Нет, наша наука не иллюзия. Но будет иллюзией верить, будто мы еще откуда-то можем получить то, что она неспособна нам дать.
Фетишизм[93]
(1927)На протяжении нескольких последних лет мне выпадала возможность аналитически изучить пациентов-мужчин, у которых в выборе любовного объекта преобладал фетиш. Не следует думать, будто эти люди искали анализа из-за своего фетиша. Ведь фетиш, пусть он, без сомнения, признается его приверженцами как аномалия, все же редко воспринимается как симптом болезни, отягощенной страданиями. Обыкновенно такие люди вполне довольны им и даже хвалят его за то, что он облегчает их эротическую жизнь. Поэтому, как правило, фетиш предстает в анализе как своего рода второстепенная находка.

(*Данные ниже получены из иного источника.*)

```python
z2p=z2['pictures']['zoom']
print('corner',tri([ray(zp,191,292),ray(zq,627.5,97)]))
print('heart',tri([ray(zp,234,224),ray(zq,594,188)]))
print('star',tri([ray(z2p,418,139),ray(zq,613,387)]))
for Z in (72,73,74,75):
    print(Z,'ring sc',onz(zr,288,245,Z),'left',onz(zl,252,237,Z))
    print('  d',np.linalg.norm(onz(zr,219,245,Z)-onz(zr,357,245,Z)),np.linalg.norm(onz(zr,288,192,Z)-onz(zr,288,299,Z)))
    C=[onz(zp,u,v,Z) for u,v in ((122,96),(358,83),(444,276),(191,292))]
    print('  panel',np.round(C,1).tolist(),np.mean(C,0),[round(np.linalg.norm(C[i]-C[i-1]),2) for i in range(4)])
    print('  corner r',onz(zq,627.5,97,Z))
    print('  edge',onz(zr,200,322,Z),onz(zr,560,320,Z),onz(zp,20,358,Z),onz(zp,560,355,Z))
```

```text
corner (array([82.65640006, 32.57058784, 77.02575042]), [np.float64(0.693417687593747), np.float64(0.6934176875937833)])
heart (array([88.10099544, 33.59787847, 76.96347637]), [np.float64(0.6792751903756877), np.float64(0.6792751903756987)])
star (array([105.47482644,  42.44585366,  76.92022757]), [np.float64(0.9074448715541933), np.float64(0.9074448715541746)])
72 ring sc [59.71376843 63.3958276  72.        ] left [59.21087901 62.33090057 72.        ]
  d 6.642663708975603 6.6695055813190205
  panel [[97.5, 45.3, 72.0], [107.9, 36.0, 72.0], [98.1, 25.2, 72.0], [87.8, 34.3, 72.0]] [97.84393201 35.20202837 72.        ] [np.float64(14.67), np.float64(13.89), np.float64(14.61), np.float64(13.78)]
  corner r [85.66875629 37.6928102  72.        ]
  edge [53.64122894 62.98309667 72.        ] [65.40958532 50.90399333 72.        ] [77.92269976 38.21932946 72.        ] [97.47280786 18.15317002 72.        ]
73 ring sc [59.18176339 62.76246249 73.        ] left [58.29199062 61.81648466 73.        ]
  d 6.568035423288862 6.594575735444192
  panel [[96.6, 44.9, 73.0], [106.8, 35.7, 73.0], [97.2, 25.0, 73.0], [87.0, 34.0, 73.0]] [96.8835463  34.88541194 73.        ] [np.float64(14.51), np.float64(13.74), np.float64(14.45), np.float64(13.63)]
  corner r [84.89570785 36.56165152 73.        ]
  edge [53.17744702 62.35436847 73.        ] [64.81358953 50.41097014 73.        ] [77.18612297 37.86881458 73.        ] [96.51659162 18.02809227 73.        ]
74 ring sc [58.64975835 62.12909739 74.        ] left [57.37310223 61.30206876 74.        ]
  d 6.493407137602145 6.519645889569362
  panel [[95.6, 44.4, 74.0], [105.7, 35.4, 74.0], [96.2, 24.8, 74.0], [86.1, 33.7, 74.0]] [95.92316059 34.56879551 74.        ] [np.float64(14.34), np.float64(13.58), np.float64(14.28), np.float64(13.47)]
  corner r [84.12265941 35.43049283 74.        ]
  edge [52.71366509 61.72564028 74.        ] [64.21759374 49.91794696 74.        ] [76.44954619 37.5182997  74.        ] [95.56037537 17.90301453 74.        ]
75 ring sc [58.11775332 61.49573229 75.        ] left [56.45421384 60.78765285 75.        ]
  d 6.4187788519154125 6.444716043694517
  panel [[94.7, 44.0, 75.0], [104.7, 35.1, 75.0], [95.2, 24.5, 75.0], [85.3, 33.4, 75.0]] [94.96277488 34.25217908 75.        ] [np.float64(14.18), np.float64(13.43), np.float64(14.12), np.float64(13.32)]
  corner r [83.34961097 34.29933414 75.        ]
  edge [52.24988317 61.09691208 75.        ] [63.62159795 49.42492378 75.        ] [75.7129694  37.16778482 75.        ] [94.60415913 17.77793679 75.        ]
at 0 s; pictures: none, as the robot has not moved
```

По понятным причинам подробности этих случаев надлежит скрывать от публики; посему я не смогу показать, как случайные обстоятельства способствуют выбору фетиша. Наиболее примечательным показался мне случай, когда один молодой человек возвел в достоинство фетиша «блеск на носу». Удивительное объяснение заключалось в том факте, что пациент вырос в английской детской, но позже попал в Германию, где почти полностью забыл родной язык. Фетиш, зародившийся на заре его детства, нужно толковать по-английски, а не по-немецки. «Блеск на носу» – это на самом деле «взгляд на нос»[94]
. То есть нос был фетишем, и сам пациент наделял его по собственному желанию блеском, незримым для других.